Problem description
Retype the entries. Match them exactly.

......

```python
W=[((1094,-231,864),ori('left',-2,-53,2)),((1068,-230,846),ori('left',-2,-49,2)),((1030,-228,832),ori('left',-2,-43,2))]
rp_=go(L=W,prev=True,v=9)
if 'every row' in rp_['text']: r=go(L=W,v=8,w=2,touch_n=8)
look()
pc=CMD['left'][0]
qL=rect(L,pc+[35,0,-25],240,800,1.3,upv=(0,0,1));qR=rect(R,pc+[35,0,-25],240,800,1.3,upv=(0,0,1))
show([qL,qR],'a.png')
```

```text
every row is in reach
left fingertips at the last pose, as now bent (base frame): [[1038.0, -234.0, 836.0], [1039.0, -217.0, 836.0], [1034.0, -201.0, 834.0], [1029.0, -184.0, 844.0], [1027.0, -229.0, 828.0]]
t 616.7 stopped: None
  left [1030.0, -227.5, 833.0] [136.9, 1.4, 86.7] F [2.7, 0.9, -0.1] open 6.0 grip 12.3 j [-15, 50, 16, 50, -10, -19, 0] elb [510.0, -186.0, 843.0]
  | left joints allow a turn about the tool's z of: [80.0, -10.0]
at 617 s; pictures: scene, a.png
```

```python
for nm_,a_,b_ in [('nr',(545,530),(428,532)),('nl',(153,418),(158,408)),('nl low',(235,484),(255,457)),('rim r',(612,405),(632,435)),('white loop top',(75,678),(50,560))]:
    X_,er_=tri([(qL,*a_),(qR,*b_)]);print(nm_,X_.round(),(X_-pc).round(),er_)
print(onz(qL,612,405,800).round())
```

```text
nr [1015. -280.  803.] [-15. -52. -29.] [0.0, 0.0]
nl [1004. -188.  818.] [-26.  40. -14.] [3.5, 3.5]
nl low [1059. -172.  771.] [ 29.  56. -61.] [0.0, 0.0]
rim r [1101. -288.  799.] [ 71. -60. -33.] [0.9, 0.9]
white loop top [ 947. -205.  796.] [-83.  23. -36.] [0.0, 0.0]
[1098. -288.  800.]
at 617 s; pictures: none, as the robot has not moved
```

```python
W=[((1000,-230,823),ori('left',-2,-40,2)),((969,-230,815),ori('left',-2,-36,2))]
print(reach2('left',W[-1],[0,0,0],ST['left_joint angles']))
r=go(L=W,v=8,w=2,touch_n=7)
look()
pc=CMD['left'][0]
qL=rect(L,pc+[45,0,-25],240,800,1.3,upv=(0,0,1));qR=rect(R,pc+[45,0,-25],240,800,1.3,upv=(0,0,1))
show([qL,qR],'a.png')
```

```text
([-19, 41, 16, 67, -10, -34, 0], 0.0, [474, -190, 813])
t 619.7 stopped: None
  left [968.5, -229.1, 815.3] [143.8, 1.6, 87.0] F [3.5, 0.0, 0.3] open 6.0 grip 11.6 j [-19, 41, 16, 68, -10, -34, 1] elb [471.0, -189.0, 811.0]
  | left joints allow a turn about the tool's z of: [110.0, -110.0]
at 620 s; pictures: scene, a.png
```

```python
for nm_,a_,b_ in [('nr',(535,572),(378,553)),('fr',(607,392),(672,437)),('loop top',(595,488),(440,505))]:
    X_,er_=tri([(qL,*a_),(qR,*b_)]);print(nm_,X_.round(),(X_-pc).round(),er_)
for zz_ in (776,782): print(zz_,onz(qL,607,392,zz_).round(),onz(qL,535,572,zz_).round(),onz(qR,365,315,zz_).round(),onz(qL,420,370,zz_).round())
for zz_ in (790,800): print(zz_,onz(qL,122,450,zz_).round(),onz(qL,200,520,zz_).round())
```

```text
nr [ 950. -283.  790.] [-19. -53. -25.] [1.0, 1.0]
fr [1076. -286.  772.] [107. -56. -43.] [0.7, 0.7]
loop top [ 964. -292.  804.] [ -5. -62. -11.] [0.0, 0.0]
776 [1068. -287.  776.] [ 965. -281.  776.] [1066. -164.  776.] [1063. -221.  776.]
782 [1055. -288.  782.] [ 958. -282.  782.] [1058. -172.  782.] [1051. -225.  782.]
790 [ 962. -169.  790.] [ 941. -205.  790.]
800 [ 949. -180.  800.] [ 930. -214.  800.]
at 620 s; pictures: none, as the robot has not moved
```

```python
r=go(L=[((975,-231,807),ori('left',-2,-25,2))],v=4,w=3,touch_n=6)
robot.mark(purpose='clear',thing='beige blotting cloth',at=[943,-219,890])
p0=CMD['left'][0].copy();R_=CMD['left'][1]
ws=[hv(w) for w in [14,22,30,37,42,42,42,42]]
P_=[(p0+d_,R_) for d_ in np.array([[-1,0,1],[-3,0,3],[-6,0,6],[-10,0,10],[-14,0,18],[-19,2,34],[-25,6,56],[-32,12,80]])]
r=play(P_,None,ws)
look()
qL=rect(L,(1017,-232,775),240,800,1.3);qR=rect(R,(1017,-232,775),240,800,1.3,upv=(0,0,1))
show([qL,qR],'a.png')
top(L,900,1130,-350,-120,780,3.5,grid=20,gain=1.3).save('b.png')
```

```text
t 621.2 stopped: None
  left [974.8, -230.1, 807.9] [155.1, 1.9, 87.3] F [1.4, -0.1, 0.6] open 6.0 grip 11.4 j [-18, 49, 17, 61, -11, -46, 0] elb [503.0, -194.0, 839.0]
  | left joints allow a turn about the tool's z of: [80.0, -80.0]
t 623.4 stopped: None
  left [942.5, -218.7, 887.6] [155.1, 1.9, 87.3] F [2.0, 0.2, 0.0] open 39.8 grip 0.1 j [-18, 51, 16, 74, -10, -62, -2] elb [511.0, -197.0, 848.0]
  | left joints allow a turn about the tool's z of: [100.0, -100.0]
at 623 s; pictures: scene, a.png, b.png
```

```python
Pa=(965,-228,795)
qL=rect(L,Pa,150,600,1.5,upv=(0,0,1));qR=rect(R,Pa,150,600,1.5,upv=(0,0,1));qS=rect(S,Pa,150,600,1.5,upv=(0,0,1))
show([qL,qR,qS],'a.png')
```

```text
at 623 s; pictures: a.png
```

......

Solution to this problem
```python
W=[((1094,-231,864),ori('left',-2,-53,2)),((1068,-230,846),ori('left',-2,-49,2)),((1030,-228,832),ori('left',-2,-43,2))]
rp_=go(L=W,prev=True,v=9)
if 'every row' in rp_['text']: r=go(L=W,v=8,w=2,touch_n=8)
look()
pc=CMD['left'][0]
qL=rect(L,pc+[35,0,-25],240,800,1.3,upv=(0,0,1));qR=rect(R,pc+[35,0,-25],240,800,1.3,upv=(0,0,1))
show([qL,qR],'a.png')
```

```text
every row is in reach
left fingertips at the last pose, as now bent (base frame): [[1038.0, -234.0, 836.0], [1039.0, -217.0, 836.0], [1034.0, -201.0, 834.0], [1029.0, -184.0, 844.0], [1027.0, -229.0, 828.0]]
t 616.7 stopped: None
  left [1030.0, -227.5, 833.0] [136.9, 1.4, 86.7] F [2.7, 0.9, -0.1] open 6.0 grip 12.3 j [-15, 50, 16, 50, -10, -19, 0] elb [510.0, -186.0, 843.0]
  | left joints allow a turn about the tool's z of: [80.0, -10.0]
at 617 s; pictures: scene, a.png
```

```python
for nm_,a_,b_ in [('nr',(545,530),(428,532)),('nl',(153,418),(158,408)),('nl low',(235,484),(255,457)),('rim r',(612,405),(632,435)),('white loop top',(75,678),(50,560))]:
    X_,er_=tri([(qL,*a_),(qR,*b_)]);print(nm_,X_.round(),(X_-pc).round(),er_)
print(onz(qL,612,405,800).round())
```

```text
nr [1015. -280.  803.] [-15. -52. -29.] [0.0, 0.0]
nl [1004. -188.  818.] [-26.  40. -14.] [3.5, 3.5]
nl low [1059. -172.  771.] [ 29.  56. -61.] [0.0, 0.0]
rim r [1101. -288.  799.] [ 71. -60. -33.] [0.9, 0.9]
white loop top [ 947. -205.  796.] [-83.  23. -36.] [0.0, 0.0]
[1098. -288.  800.]
at 617 s; pictures: none, as the robot has not moved
```

```python
W=[((1000,-230,823),ori('left',-2,-40,2)),((969,-230,815),ori('left',-2,-36,2))]
print(reach2('left',W[-1],[0,0,0],ST['left_joint angles']))
r=go(L=W,v=8,w=2,touch_n=7)
look()
pc=CMD['left'][0]
qL=rect(L,pc+[45,0,-25],240,800,1.3,upv=(0,0,1));qR=rect(R,pc+[45,0,-25],240,800,1.3,upv=(0,0,1))
show([qL,qR],'a.png')
```

```text
([-19, 41, 16, 67, -10, -34, 0], 0.0, [474, -190, 813])
t 619.7 stopped: None
  left [968.5, -229.1, 815.3] [143.8, 1.6, 87.0] F [3.5, 0.0, 0.3] open 6.0 grip 11.6 j [-19, 41, 16, 68, -10, -34, 1] elb [471.0, -189.0, 811.0]
  | left joints allow a turn about the tool's z of: [110.0, -110.0]
at 620 s; pictures: scene, a.png
```

```python
for nm_,a_,b_ in [('nr',(535,572),(378,553)),('fr',(607,392),(672,437)),('loop top',(595,488),(440,505))]:
    X_,er_=tri([(qL,*a_),(qR,*b_)]);print(nm_,X_.round(),(X_-pc).round(),er_)
for zz_ in (776,782): print(zz_,onz(qL,607,392,zz_).round(),onz(qL,535,572,zz_).round(),onz(qR,365,315,zz_).round(),onz(qL,420,370,zz_).round())
for zz_ in (790,800): print(zz_,onz(qL,122,450,zz_).round(),onz(qL,200,520,zz_).round())
```

```text
nr [ 950. -283.  790.] [-19. -53. -25.] [1.0, 1.0]
fr [1076. -286.  772.] [107. -56. -43.] [0.7, 0.7]
loop top [ 964. -292.  804.] [ -5. -62. -11.] [0.0, 0.0]
776 [1068. -287.  776.] [ 965. -281.  776.] [1066. -164.  776.] [1063. -221.  776.]
782 [1055. -288.  782.] [ 958. -282.  782.] [1058. -172.  782.] [1051. -225.  782.]
790 [ 962. -169.  790.] [ 941. -205.  790.]
800 [ 949. -180.  800.] [ 930. -214.  800.]
at 620 s; pictures: none, as the robot has not moved
```

```python
r=go(L=[((975,-231,807),ori('left',-2,-25,2))],v=4,w=3,touch_n=6)
robot.mark(purpose='clear',thing='beige blotting cloth',at=[943,-219,890])
p0=CMD['left'][0].copy();R_=CMD['left'][1]
ws=[hv(w) for w in [14,22,30,37,42,42,42,42]]
P_=[(p0+d_,R_) for d_ in np.array([[-1,0,1],[-3,0,3],[-6,0,6],[-10,0,10],[-14,0,18],[-19,2,34],[-25,6,56],[-32,12,80]])]
r=play(P_,None,ws)
look()
qL=rect(L,(1017,-232,775),240,800,1.3);qR=rect(R,(1017,-232,775),240,800,1.3,upv=(0,0,1))
show([qL,qR],'a.png')
top(L,900,1130,-350,-120,780,3.5,grid=20,gain=1.3).save('b.png')
```

```text
t 621.2 stopped: None
  left [974.8, -230.1, 807.9] [155.1, 1.9, 87.3] F [1.4, -0.1, 0.6] open 6.0 grip 11.4 j [-18, 49, 17, 61, -11, -46, 0] elb [503.0, -194.0, 839.0]
  | left joints allow a turn about the tool's z of: [80.0, -80.0]
t 623.4 stopped: None
  left [942.5, -218.7, 887.6] [155.1, 1.9, 87.3] F [2.0, 0.2, 0.0] open 39.8 grip 0.1 j [-18, 51, 16, 74, -10, -62, -2] elb [511.0, -197.0, 848.0]
  | left joints allow a turn about the tool's z of: [100.0, -100.0]
at 623 s; pictures: scene, a.png, b.png
```

```python
Pa=(965,-228,795)
qL=rect(L,Pa,150,600,1.5,upv=(0,0,1));qR=rect(R,Pa,150,600,1.5,upv=(0,0,1));qS=rect(S,Pa,150,600,1.5,upv=(0,0,1))
show([qL,qR,qS],'a.png')
```

```text
at 623 s; pictures: a.png
```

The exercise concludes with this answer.